What is the ALSF Bio-Therapeutics Impact Grant Program?

The ALSF Bio-Therapeutics Impact Grant Program is a pediatric oncology funding initiative designed to accelerate innovative biologic therapies for childhood cancers through investigator-initiated clinical trials.

The programme supports translational and clinical research focused on developing advanced biologic treatment strategies for pediatric cancer patients. It aims to move promising therapies from pre-clinical stages into clinically meaningful pediatric trials while improving frontline treatment approaches and patient outcomes.

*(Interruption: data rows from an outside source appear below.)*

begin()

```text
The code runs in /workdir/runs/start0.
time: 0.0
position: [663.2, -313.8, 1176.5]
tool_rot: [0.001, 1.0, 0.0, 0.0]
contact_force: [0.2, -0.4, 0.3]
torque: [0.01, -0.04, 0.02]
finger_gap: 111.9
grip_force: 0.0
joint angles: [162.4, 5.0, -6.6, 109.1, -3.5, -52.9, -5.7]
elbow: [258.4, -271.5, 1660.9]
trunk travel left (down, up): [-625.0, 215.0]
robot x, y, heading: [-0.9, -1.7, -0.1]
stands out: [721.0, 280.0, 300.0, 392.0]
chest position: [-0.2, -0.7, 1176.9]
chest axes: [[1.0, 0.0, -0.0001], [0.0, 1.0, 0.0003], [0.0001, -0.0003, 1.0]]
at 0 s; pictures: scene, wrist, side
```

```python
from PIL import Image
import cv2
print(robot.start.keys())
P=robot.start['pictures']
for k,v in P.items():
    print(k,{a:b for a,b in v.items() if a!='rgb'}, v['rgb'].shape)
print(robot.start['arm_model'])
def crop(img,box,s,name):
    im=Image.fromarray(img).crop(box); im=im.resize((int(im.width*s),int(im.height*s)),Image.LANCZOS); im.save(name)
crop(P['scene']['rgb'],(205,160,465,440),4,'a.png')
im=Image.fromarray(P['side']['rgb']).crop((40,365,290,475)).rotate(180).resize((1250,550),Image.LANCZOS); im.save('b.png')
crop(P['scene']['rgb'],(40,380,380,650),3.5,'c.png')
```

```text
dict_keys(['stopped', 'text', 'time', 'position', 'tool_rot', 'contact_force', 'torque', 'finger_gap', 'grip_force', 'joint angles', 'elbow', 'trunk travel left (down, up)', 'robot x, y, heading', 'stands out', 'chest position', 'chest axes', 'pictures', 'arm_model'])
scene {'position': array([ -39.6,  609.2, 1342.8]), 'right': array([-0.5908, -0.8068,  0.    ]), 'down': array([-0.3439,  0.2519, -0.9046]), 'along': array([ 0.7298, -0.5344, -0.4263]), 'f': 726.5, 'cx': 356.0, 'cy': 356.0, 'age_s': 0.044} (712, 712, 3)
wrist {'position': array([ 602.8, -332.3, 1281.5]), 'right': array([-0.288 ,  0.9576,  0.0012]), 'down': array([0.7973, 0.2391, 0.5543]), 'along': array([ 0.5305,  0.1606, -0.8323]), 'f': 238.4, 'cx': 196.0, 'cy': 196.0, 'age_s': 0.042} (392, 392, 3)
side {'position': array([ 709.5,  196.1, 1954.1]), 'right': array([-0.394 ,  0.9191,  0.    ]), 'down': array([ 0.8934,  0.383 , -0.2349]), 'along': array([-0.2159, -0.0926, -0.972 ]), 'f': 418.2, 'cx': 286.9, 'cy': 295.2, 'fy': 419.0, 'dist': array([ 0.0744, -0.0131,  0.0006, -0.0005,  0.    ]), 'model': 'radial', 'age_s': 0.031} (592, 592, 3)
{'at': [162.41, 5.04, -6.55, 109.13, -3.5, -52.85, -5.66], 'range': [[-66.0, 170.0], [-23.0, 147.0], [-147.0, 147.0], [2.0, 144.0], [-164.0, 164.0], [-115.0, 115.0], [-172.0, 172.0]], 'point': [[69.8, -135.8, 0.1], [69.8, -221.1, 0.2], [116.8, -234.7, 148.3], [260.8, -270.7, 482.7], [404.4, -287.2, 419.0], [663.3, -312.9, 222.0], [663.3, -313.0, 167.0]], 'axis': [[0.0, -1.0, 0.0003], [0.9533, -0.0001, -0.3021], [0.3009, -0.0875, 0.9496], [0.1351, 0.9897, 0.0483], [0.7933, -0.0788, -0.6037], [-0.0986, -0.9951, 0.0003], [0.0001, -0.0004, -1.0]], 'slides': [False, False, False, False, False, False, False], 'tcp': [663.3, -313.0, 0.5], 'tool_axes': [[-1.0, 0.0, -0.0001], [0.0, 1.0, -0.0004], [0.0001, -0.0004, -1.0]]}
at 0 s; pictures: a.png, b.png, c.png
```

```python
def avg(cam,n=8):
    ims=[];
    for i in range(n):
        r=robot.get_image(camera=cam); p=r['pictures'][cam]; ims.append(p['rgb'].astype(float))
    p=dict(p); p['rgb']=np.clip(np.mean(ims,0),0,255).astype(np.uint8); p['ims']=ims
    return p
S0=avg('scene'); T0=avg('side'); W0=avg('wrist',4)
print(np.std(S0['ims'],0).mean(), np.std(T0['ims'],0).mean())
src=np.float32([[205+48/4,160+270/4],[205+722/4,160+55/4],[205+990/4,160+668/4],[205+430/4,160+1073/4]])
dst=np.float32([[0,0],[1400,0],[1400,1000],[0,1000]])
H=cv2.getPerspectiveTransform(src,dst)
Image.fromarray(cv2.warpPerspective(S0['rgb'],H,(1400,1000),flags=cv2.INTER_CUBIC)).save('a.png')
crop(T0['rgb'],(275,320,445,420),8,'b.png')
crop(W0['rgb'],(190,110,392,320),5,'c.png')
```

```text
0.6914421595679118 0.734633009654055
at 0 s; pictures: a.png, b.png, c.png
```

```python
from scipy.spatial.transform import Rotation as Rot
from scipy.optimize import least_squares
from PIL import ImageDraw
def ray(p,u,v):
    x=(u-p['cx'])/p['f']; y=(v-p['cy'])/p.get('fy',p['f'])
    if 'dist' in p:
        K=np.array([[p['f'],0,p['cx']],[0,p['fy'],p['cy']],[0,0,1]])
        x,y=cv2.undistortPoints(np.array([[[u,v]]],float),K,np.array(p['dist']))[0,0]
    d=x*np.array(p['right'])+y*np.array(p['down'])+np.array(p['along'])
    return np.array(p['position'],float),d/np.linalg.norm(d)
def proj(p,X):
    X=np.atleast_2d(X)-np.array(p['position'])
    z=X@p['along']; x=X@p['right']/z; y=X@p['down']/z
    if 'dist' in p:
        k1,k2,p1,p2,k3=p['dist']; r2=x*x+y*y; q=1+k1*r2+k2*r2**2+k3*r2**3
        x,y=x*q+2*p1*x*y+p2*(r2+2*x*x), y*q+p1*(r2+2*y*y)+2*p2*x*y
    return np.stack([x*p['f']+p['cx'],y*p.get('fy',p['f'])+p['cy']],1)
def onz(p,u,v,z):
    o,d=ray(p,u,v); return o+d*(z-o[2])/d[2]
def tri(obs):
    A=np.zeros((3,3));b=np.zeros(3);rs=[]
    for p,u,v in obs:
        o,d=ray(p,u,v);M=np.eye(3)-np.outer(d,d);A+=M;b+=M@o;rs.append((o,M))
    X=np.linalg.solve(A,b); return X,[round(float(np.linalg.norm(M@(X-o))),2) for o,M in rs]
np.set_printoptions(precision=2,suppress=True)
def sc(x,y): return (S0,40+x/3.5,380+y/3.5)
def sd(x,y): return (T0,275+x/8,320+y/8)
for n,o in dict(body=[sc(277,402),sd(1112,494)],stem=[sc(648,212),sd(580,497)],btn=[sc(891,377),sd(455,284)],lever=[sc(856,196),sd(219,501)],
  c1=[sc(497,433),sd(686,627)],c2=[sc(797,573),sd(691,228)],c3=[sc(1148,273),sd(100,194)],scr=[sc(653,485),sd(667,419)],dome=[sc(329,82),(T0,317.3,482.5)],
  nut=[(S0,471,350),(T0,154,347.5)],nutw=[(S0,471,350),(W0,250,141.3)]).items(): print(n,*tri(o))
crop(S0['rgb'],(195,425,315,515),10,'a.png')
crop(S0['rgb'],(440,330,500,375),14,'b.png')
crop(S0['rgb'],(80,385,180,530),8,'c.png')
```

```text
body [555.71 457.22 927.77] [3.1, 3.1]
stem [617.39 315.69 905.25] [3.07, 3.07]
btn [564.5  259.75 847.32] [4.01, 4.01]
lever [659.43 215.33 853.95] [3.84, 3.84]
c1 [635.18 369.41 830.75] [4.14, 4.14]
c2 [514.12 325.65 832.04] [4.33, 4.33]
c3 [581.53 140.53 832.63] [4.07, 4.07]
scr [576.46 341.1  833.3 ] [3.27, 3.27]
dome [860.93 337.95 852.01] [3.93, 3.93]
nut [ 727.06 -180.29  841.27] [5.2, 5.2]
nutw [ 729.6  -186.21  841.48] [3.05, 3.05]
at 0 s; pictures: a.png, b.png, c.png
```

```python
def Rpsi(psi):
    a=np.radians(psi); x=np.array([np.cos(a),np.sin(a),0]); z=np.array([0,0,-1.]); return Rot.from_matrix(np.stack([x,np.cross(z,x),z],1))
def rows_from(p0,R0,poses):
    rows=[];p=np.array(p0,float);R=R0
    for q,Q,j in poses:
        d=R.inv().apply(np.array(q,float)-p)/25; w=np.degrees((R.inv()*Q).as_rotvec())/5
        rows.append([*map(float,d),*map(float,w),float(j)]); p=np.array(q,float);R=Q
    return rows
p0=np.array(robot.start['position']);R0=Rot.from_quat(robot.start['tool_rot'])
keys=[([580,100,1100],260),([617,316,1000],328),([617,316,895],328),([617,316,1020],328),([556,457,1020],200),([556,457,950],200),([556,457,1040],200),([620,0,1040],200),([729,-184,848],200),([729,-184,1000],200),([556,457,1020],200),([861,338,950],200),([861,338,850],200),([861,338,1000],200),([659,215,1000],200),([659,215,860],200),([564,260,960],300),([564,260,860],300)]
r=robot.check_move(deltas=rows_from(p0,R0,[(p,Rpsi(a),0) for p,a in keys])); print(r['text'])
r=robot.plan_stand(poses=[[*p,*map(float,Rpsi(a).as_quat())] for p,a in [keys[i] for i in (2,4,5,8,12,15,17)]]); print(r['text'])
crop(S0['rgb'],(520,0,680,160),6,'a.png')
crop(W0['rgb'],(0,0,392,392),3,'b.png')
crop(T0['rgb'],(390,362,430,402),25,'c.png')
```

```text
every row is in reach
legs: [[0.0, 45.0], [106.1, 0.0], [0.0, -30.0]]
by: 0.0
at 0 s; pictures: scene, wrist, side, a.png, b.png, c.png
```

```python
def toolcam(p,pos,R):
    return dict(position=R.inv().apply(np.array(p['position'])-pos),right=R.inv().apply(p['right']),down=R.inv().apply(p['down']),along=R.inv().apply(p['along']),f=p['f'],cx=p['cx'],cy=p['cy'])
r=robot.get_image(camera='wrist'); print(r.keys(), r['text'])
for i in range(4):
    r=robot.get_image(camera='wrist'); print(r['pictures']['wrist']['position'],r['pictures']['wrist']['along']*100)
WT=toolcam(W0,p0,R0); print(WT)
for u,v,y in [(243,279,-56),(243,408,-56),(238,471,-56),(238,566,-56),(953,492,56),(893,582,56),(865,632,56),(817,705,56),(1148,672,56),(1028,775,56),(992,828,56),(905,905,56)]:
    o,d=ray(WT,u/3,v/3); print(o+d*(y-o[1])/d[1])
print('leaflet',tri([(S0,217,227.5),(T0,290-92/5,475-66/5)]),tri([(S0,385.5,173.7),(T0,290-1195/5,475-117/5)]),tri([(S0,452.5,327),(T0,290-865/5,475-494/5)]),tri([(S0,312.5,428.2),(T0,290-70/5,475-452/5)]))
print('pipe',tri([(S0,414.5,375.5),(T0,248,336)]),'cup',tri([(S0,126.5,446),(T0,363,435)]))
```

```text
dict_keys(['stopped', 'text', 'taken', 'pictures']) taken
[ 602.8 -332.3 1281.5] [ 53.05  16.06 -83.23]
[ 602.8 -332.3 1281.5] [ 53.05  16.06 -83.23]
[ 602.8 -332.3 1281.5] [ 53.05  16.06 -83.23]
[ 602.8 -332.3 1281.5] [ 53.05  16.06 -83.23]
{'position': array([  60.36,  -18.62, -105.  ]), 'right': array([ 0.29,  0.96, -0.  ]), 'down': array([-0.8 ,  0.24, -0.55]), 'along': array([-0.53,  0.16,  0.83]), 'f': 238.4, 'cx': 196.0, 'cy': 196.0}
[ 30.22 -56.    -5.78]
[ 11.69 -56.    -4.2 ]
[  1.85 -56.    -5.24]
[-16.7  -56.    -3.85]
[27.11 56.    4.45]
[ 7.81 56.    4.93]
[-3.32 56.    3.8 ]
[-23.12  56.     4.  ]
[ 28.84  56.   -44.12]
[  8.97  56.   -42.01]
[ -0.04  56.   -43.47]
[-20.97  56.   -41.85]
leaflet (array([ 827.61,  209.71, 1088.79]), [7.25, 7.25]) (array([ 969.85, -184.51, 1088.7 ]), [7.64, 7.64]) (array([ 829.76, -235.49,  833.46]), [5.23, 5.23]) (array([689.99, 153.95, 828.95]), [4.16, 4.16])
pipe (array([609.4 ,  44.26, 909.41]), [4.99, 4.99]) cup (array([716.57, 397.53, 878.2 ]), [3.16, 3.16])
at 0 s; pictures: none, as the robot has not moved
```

The initiative places strong emphasis on scientifically rigorous trial design, biologic innovation, and integrated translational research approaches.

Programme Objectives

The programme aims to:

• Accelerate innovative biologic therapies for pediatric cancers.
• Support investigator-initiated clinical trials.
• Advance immunotherapy and gene-based cancer treatments.
• Improve clinically meaningful outcomes for childhood cancer patients.
• Strengthen translational pediatric oncology research.
• Promote integration of correlative and biomarker studies.
• Advance frontline pediatric cancer therapy strategies.

Key Focus Areas

The ALSF Bio-Therapeutics Impact Grant Program supports several pediatric oncology research priorities.

Main focus areas include:

• Pediatric oncology biologic therapies.
• Immunotherapy approaches.
• Cell-based therapies.
• Gene therapy.
• Small molecule biologics.
• Investigator-initiated clinical trials.
• Trial-embedded correlative studies.
• Translational pediatric cancer research.
• Frontline cancer therapy improvement.
• Clinical development of innovative biologics.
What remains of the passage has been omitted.